E’ abbastanza infantile pretendere che Berlusconi risolva in cento giorni questioni trascinate o
degradate per decenni. Quando la Corte dei Conti viene a dirci ufficialmente che lo Stato, cioè i
contribuenti, hanno patito un danno erariale di 30 mila miliardi soltanto per un capitolo della
malasanità, non sappiamo se esser presi più dall’indignazione o dallo sconforto.
D’altra parte, questo è il menù dell’Italia 1994. Berlusconi lo conosceva quanto noi e ha chiesto il
più ampio consenso proprio per invertire la rotta. L’esitazione può essere perdonata ai pessimisti di
vecchio stampo, non a chi ha rivendicato l’ottimismo come carta segreta per governare.

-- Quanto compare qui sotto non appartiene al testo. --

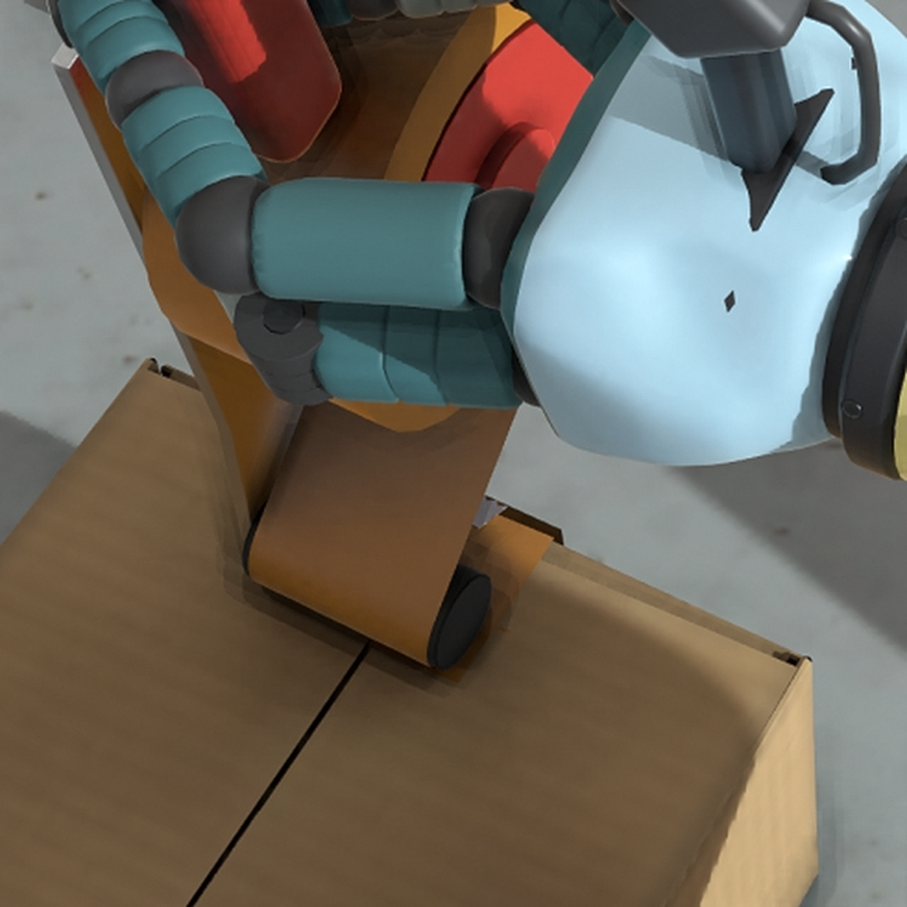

Oltretutto, è bastata la pausa del G7 per dimostrare che, senza esserlo formalmente, Berlusconi si
vede costretto a lavorare come se guidasse una Repubblica presidenziale. Altro che “squadra” di
governo; o decide lui in prima persona o si blocca tutto.

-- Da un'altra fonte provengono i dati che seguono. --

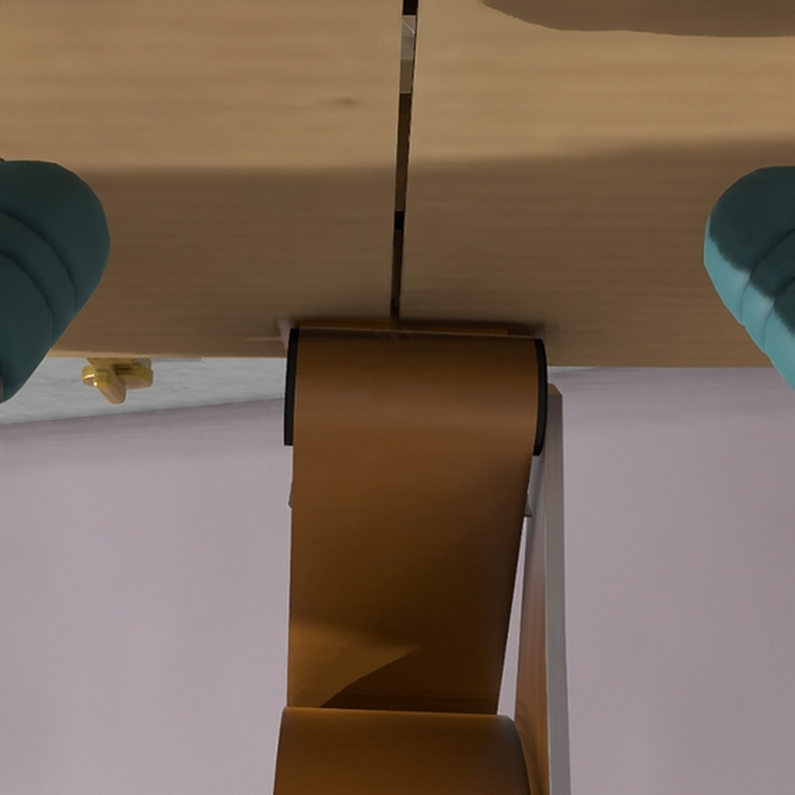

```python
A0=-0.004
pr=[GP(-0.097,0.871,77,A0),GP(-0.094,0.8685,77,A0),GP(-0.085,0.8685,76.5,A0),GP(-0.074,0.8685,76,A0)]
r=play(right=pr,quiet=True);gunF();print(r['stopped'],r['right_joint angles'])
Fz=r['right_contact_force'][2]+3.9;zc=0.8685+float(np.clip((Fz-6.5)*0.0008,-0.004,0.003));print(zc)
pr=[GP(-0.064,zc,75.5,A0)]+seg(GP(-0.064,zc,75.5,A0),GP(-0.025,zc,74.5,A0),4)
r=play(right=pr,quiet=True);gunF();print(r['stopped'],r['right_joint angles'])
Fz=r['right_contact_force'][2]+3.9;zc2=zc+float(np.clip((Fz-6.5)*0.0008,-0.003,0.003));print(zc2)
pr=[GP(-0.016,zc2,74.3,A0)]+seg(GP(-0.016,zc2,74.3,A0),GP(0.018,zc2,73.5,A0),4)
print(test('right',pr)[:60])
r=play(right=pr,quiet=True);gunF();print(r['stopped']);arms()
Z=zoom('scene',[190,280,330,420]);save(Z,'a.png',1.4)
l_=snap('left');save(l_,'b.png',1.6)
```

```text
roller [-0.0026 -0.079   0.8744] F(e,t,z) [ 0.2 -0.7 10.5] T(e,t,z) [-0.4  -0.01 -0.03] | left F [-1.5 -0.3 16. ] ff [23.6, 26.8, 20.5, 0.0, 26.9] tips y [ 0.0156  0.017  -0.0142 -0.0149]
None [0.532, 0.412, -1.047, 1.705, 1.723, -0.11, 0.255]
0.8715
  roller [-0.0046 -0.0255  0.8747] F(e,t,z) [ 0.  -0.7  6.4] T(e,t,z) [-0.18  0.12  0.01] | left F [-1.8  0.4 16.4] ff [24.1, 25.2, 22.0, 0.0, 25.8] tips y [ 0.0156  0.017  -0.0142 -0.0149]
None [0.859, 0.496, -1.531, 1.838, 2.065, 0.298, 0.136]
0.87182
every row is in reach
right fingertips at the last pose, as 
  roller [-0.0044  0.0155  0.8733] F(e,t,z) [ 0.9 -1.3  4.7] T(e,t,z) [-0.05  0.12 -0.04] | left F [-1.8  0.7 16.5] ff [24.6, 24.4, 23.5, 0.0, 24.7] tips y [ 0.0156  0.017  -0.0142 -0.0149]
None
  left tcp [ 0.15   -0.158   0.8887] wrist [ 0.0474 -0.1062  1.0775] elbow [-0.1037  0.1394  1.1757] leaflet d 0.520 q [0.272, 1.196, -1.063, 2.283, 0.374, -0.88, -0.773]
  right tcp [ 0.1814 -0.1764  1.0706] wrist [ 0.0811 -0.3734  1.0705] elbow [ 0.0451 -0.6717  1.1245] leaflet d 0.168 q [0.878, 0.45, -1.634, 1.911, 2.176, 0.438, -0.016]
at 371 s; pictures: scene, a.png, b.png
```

Capita con la giustizia, con le misure economiche, con la legge elettorale, e l’elenco potrebbe
continuare. Di primo acchito sembrava che il suo problema fosse l’opposizione di sinistra; poi
Bossi. Adesso deve fare i conti con la sua stessa creatura, Forza Italia: lasciata sola più di 48 ore
perde qualsiasi cemento proprio perché cemento non ha se non nel leader.

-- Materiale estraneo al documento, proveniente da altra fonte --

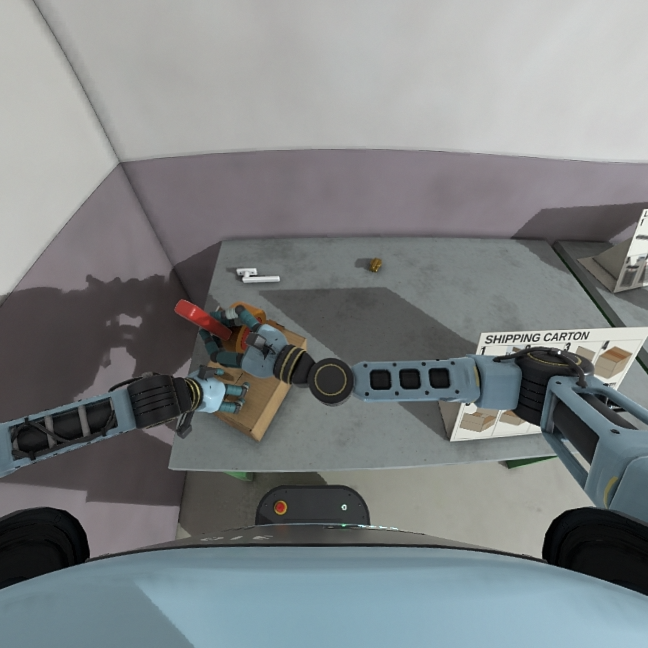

Se ha fatto sorridere la “gioiosa macchina da guerra” di Occhetto, rischia di fare la stessa fine
questa allegra brigata di comari. Noi non ci scandalizziamo se uno straordinario passaggio politico e
culturale sta confusamente cercando un suo linguaggio. Il fatto è che proprio la legge del
pragmatismo e del buonsenso – invocati programmaticamente da Berlusconi – lo condannano al
fare.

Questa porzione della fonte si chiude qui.